Встрепенулась, когда собачий лай сменился истеричным визгом, и затем послышался жалобный скулёж и грязные ругательства вслед ему. Да, район, в котором находился полицейский участок никак нельзя было назвать престижным или благополучным. Не сравнить с тем, в котором я работала в столице.
Но разве не этого я хотела? Кардинальной смены обстановки и окружения. Никаких лицемерных улыбок вокруг. Отсутствие заискивающих взглядов, плохо скрывающих самую откровенную ненависть. И Росса…рядом не было Росса, и мне иногда казалось, что только ради этого стоило бросить всё и приехать сюда.
Наслаждаться благословенной тишиной, мягкими шагами вступавшей в открытое окно моего кабинета. Она позволяет спокойно выдохнуть…ненадолго. Всего на несколько секунд и, кажется, впервые с того момента, как мы с моим помощником Люком уехали с места преступления.
Трудно привыкнуть к смерти как к таковой. А к убийствам – тем более. Когда же смерть после болезни приходит за детьми…за теми, кому точно не настало время умирать, это кажется и вовсе кощунственным. Кажется верхом несправедливости. Пока, дойдя до этой самой вершины, не понимаешь, что есть ещё более высокая, ещё более опасная и острая…та, на которой детей убивают. Убивают безжалостно и бесчеловечно.
Иногда я думала о том, что первое дело…первый труп – как первая любовь. Его не забываешь никогда. Не просто лицо, обстоятельства, место, но и свои собственные эмоции от столкновения с ним. Свой страх, омерзение, дрожь в коленях и устойчивое чувство тошноты. А ещё чувство вины перед ребенком…всепоглощающее, гнетущее чувство вины за то, что теперь он по ту сторону черты, а ты можешь лишь обещать ему и себе найти сволочь, что раньше времени отправила его за эту грань. Потом их будет много…трупов. Отец всегда говорил, что со временем они могут слиться в какую-то серую массу убитых тел, сухих строк из уголовных дел и приговоров суда, а первое дело о преступлении против жизни – оно так и останется тем самым первым ножом в твою веру в человечность.

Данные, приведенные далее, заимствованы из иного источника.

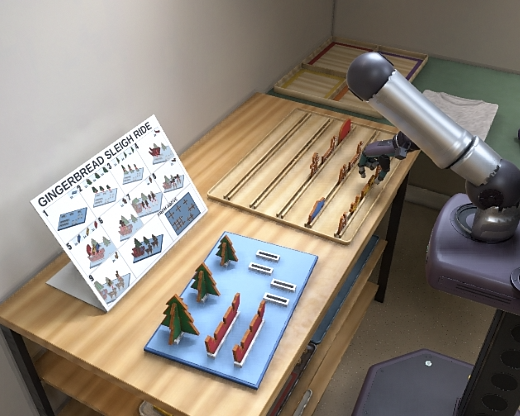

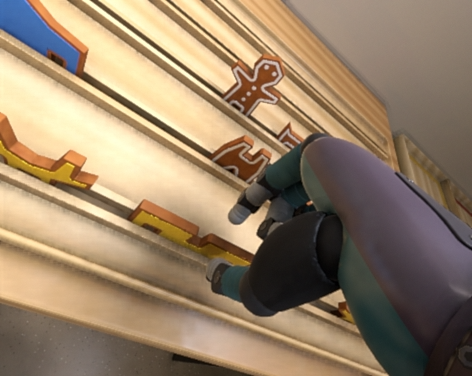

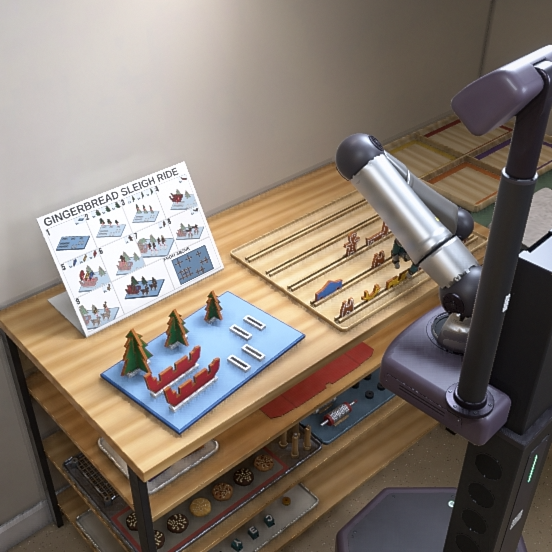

Моим первым был Тими. Я «познакомилась» с его телом месяц назад. Познакомилась и дала слово ему и себе, что обязательно найду тварь, которая убила его. Но вот на очереди уже пятый, а единственное, в чём я продвинулась – это связала его смерть со смертями четырёх других детей. Сдержала глухой стон, когда перед закрытыми глазами непрошеными кадрами стали возникать воспоминания. И самое страшное – их не выключить. Не прекратить, не избавиться от их присутствия в твоем сознании. Просто молча смотреть, слушать, снова и снова пропуская через себя все те чувства, что не сломали тебя в реальности, запечатлевшейся в твоем мозгу, чтобы сделать это после.
«Ева…Ева, спокойнее, – Люк придерживает меня за плечи, стоя сзади, обдавая дыханием с запахом табака, и меня снова накрывает приступом тошноты.